Eva Foam laminated fabric is manufactured with foam laminated fabrics for various applications in the luggage industry. These fabrics are manufactured using premium-grade yarns and the latest machines under the guidance of skilled professionals to ensure high strength and durability. Fabrics are made available in different thicknesses.
Lining fabric: This fabric is manufactured of 100% Polyester & Nylon Lining fabrics. These various types of lining fabric are in various colors and textures; which adds a professional look to the inside of the bag.
Rain cover Fabric: Backpack rain cover fabrics are made from 100% waterproof material that causes rain to bead up and run off the surface instead of soaking in. The fabrics are strong, durable, and water-resistant.
Digital Printed Fabric is produced in various Designs & Prints on fabrics which is a new and innovative process that involves printing a design, a pattern, or an image directly onto the fabrics through the Direct & Sublimation Printing process.
Taffeta: Taffeta is a crisp, plain-woven fabric made most often from silk, but it can also be woven with polyester, nylon, acetate, or other synthetic fibers. Taffeta fabric typically has a lustrous, shiny appearance. Taffeta can vary in weight from light to medium and in levels of sheerness, depending on the type of fiber used and the tightness of the weave. Taffeta is a popular lining fabric, as the material is decorative and soft, and it is also used for evening wear and home decor.
Narrow Fabrics and their composites are made of are: polyester, nylon, fiberglass, metallic and reflective yarns, carbon fiber, spandex, neoprene, rubber, cotton, polypropylene, rayon, aramid, and polytetrafluoroethylene (PTFE).
To manufacture these specialized webbing, tapes, and specialty fabrics for a broad range of industries they need to have the essential experience of material selection, designing, developing, and manufacturing to produce a specialty product. They are woven on special narrow fabric looms, using the basic principle of warp filling interlacing.

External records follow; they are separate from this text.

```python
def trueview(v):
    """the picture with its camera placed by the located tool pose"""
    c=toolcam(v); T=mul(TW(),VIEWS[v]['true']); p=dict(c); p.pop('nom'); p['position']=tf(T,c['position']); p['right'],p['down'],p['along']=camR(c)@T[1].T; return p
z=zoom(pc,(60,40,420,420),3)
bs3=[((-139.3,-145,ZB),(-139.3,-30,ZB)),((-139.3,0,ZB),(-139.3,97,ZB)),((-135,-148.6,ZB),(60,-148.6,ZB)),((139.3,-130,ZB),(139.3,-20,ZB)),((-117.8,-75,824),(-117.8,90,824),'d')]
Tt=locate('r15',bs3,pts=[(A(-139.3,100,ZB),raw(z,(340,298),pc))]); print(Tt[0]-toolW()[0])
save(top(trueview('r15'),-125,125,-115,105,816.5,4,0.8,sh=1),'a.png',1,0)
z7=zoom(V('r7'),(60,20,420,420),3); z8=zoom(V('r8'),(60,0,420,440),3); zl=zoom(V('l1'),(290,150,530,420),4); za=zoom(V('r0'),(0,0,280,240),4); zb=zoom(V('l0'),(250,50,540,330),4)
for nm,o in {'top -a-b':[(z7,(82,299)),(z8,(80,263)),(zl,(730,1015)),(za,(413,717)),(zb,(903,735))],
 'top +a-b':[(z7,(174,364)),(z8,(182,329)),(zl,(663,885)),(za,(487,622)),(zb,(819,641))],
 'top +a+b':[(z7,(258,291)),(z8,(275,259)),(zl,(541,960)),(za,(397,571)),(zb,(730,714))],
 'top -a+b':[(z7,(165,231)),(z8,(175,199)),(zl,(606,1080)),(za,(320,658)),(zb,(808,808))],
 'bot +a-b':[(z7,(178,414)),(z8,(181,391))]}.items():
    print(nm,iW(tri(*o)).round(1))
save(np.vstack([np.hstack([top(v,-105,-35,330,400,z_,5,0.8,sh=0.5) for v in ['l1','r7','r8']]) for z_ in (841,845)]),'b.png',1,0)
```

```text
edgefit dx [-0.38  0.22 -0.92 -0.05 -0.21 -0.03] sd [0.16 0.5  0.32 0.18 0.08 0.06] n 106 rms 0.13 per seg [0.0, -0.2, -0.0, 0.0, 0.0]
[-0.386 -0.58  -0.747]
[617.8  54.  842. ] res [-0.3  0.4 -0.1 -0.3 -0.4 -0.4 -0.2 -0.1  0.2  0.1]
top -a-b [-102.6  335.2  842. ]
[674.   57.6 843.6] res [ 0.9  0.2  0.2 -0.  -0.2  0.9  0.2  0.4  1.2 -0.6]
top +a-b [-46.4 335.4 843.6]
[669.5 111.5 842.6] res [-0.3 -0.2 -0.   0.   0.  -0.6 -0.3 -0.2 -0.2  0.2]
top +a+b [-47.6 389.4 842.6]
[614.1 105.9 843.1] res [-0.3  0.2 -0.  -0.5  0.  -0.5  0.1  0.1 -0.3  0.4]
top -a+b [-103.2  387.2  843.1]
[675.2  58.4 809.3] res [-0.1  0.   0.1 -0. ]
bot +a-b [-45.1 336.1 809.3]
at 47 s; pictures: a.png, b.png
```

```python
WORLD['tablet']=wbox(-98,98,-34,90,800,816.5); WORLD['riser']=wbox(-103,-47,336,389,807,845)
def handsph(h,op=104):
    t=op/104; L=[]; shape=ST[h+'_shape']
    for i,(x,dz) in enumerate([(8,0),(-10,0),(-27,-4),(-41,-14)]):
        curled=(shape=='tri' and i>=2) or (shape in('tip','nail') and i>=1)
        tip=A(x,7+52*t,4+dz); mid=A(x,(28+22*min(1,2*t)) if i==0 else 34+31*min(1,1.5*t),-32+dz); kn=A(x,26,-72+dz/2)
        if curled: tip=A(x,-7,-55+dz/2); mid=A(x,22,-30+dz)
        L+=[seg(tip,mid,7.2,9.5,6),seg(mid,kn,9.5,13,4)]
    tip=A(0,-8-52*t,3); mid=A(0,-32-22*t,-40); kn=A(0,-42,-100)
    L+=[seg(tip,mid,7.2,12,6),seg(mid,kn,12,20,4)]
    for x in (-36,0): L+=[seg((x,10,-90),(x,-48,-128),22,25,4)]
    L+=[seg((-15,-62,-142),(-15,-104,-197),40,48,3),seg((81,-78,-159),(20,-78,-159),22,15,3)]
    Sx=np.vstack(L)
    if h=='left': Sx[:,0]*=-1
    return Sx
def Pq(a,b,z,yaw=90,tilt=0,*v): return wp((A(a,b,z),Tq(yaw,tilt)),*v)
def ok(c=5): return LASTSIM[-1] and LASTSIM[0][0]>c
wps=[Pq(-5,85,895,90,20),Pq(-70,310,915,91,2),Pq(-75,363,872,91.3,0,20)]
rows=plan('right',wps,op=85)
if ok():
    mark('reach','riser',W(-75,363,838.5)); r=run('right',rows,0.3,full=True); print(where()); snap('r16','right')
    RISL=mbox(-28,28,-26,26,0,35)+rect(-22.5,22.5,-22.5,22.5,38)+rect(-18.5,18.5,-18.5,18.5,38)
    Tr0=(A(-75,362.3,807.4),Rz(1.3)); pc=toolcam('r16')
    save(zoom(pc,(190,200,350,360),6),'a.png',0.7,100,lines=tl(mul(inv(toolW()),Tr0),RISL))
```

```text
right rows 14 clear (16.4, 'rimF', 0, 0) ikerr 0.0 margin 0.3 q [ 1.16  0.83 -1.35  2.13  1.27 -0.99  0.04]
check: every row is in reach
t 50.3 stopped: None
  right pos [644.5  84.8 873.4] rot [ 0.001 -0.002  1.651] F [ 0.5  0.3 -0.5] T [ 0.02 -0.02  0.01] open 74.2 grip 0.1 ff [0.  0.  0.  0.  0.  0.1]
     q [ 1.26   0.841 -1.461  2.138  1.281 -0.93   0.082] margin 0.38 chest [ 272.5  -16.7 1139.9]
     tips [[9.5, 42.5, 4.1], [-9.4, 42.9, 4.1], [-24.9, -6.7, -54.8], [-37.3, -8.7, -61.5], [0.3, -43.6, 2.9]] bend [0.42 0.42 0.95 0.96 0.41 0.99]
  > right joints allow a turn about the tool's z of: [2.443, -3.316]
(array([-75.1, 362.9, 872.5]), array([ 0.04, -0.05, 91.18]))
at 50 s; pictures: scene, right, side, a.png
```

Several sets of warp yarns may be beamed together to make several narrow fabrics side by side, on the same loom. Also, some tapes and ribbons are prepared by cutting the full-width fabrics into strips and sealing the edges like thermoplastic fabric can be woven in this way.
The webbings manufactured are Bag stripe material, woven nylon strapping, web belts, cotton webbing tapes, canvass webbing, polypropylene webbing, jute webbing. Although, some shuttle looms/needle looms are used. This adaptable component can be either flat or tubular, with each form offering unique properties.
Flat webbing, such as a car seatbelt, consists of strong, solidly woven Yarns. A flat tube of webbing, found in climbing and industrial gear, for example, is more flexible than standard flat webbing. Webbing appears in a multitude of operations and industrial sectors.